Even agencies that are experimenting with new types of relationships such as alternative compensation models or embedded resources were not particularly bullish. Just 55% of those agencies thought the dynamic was improving, compared to 52% among more traditional counterparts.

The findings come amid growing disloyalty among clients, with the numbers working with three or more digital shops increasing by 42%. Some four in six work with three or more digital agencies, up from just one in four in last year’s survey.

soda client agency dynamic

“The client/agency dynamic has hit a roadblock. This is likely due to an increasingly competitive landscape, where clients work across multiple agencies and are feeling more and more pressure to not only produce successful marketing campaigns but to also ‘out-innovate’ their competitors in areas that are still relatively new like digital products and experiences, as well as marketing creativity and strategy,” says the report.

There is also a growing imbalance between the skills that clients think bring the most value and those that agencies value. In last year’s survey, clients and agencies aligned on five of seven skillsets, while this time around there is agreement on only four out of nine.

Both agree that strategic leadership and marketing creativity are the most important skills. But beyond the top two, agencies are prioritising expertise in emerging trends and project management while clients believe customer-focused strategy and analytics should be higher up the agenda.

Read more: Mark Ritson – Tactics without strategy is dumbing down our discipline

The research points to the idea that agencies are losing sight of the customer amid the proliferation of media channels and new tech. Marketers have previously been accused of doing the same by putting tactics over strategy but the findings suggest that is now reversing.

“This is an opportunity for agencies to start focusing more on the customer rather than technology or channel when coming up with ideas.”

With the client/agency dynamic seemingly deteriorating, the report also took a look at the reasons why brands end relationships and why agencies think they do.
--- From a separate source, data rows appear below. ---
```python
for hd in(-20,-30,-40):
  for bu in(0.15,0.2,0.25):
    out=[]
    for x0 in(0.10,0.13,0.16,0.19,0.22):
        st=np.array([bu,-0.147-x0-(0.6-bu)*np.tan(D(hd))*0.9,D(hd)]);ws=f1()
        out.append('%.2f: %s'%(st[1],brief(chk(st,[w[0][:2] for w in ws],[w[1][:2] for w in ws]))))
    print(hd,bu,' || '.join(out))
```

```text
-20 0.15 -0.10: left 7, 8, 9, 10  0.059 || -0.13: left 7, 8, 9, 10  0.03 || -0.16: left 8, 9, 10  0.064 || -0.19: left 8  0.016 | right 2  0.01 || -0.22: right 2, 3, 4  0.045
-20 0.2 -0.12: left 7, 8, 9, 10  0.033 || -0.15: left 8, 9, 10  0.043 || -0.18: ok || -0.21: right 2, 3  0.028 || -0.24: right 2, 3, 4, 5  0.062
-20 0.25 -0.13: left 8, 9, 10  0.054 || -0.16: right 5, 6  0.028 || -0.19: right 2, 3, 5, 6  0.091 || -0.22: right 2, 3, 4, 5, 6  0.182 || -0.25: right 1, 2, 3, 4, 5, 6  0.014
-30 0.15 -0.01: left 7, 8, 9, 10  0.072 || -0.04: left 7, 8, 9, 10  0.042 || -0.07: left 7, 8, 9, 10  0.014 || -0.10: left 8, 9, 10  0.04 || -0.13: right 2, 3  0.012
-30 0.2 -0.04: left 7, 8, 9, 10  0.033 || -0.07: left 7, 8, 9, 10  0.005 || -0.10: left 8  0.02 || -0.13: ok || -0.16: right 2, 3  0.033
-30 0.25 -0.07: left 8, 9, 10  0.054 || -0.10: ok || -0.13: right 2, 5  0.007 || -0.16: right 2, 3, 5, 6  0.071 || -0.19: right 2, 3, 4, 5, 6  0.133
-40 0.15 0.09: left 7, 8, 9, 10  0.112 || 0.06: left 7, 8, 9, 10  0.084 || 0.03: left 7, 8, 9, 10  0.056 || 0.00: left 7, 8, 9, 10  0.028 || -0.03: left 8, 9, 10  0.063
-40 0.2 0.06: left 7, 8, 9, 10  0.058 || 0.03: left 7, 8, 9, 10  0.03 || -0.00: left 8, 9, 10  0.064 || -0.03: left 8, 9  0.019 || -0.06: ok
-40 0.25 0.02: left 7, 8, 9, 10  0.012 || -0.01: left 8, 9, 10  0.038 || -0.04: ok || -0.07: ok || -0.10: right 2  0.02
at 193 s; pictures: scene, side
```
Agencies, it seems, are still fixated on the idea that it is management changes that result in them being fired. Some 56% of agencies cited it as the main reason, up from 33% in last year’s report, when it was also the top reason.

Yet for brands pricing and value (a new option in this year’s survey) was the main reason, cited by 37% of clients. Management change was cited, but only as the seventh most important reason and behind issues including strategy, creative and project management.

Marketers are coming under increasing pressure to justify agency fees and prove ROI. Indeed, Procter & Gamble has continuously cut back on what it dubs “non-working agency fees” as it looks to make its marketing spend more effective.

“Agencies who turn a blind eye to why their clients are really leaving will fail to address key improvement areas,” says the report. “Clients continue to leave for a myriad of reasons, but agencies continue to blame it on management changes.”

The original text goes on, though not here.